Meralco: ‘Rotational’ outages still possible

Meralco: ‘Rotational’ outages still possible

Meralco: ‘Rotational’ outages still possible

Inquirer file photo/Grig C. Montegrande

MANILA, Philippines — Metro Manila and nearby provinces may still be hit by power interruptions this week, as available power supply in the Luzon grid is expected to be just enough to meet projected peak customer demand and the requirements of the power grid.

This means that in case of emergency shutdowns of power plants or a big reduction in their output, power cuts may have to be implemented to preserve the integrity of the grid, according to Manila Electric Co. (Meralco).


READ: Luzon grid on yellow alert — NGCP


As of June 2, grid operator National Grid Corporation of the Philippines (NGCP) said Luzon had 14,276 megawatts of available capacity, higher than the 11,572 MW over the weekend when the Luzon grid was placed on red alert.

“We are currently experiencing peak demand of 12,000-13,000 MW, so I hope there are no further unplanned outages and deration in the current generating capacity that we have. That being the case, we should be able to get through the next days, albeit reserves may likely remain thin,” said Joe Zaldarriaga, Meralco spokesperson and head of corporate communications.

“However, as what we have seen also last June 1, an emergency shutdown of a plant could significantly affect our available supply, so there will always be that risk. Unless more generating capacities become available soon, then rotational power interruptions will still be a possibility,” Zaldarriaga said.

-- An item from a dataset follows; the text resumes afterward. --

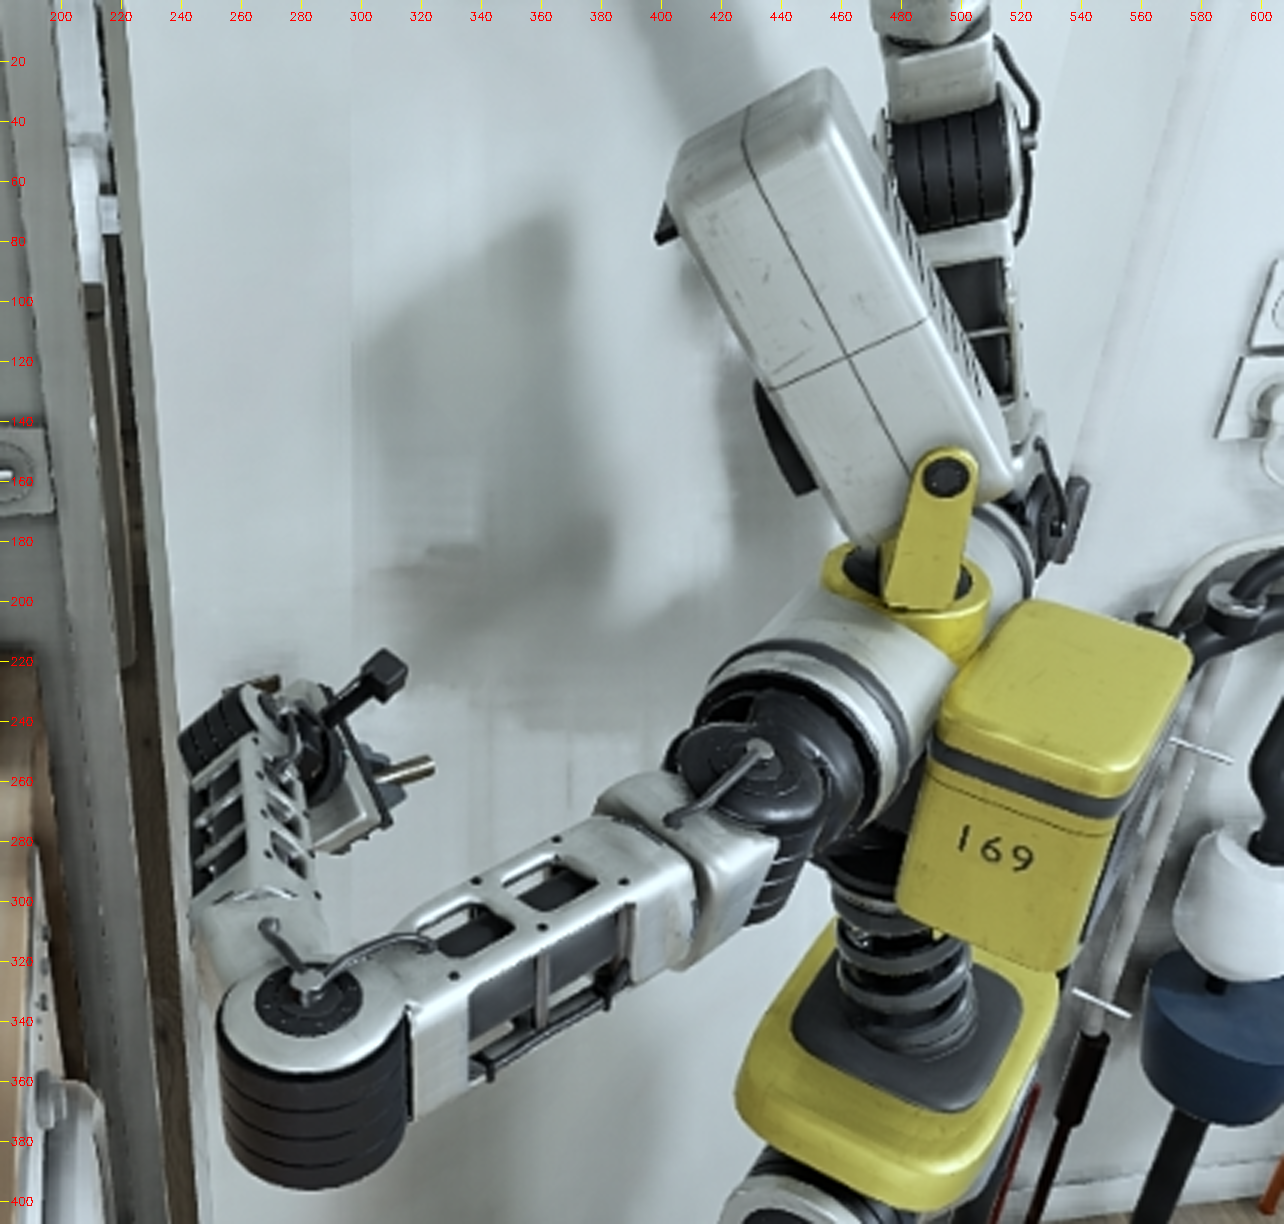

On Saturday, Metro Manila and nearby areas suffered power interruptions due to inadequate power supply.

Meralco said it had to implement power interruptions or manual load dropping (MLD) in its franchise area, lasting an average of 1.5 hours.

The company began implementing MLD at 2:17 p.m., and electricity services were fully restored the same day at 11:47 p.m.


This affected almost two million Meralco customers in parts of Metro Manila and the provinces of Batangas, Bulacan, Cavite, Laguna, Pampanga, Rizal and Quezon.

“Due to the significant supply deficiency, rotational power interruptions had to be implemented across Luzon, including in Meralco’s service areas, to manage the current system condition,” Zaldarriaga said.

When a red alert is raised, Meralco must implement rotating power interruptions across its franchise area to manage demand and help keep the power grid stable.

“We sincerely apologize to our customers for the inconvenience caused by this challenging situation. We continue to proactively exhaust all demand-side management efforts to help minimize, if not avert, power interruptions,” he added.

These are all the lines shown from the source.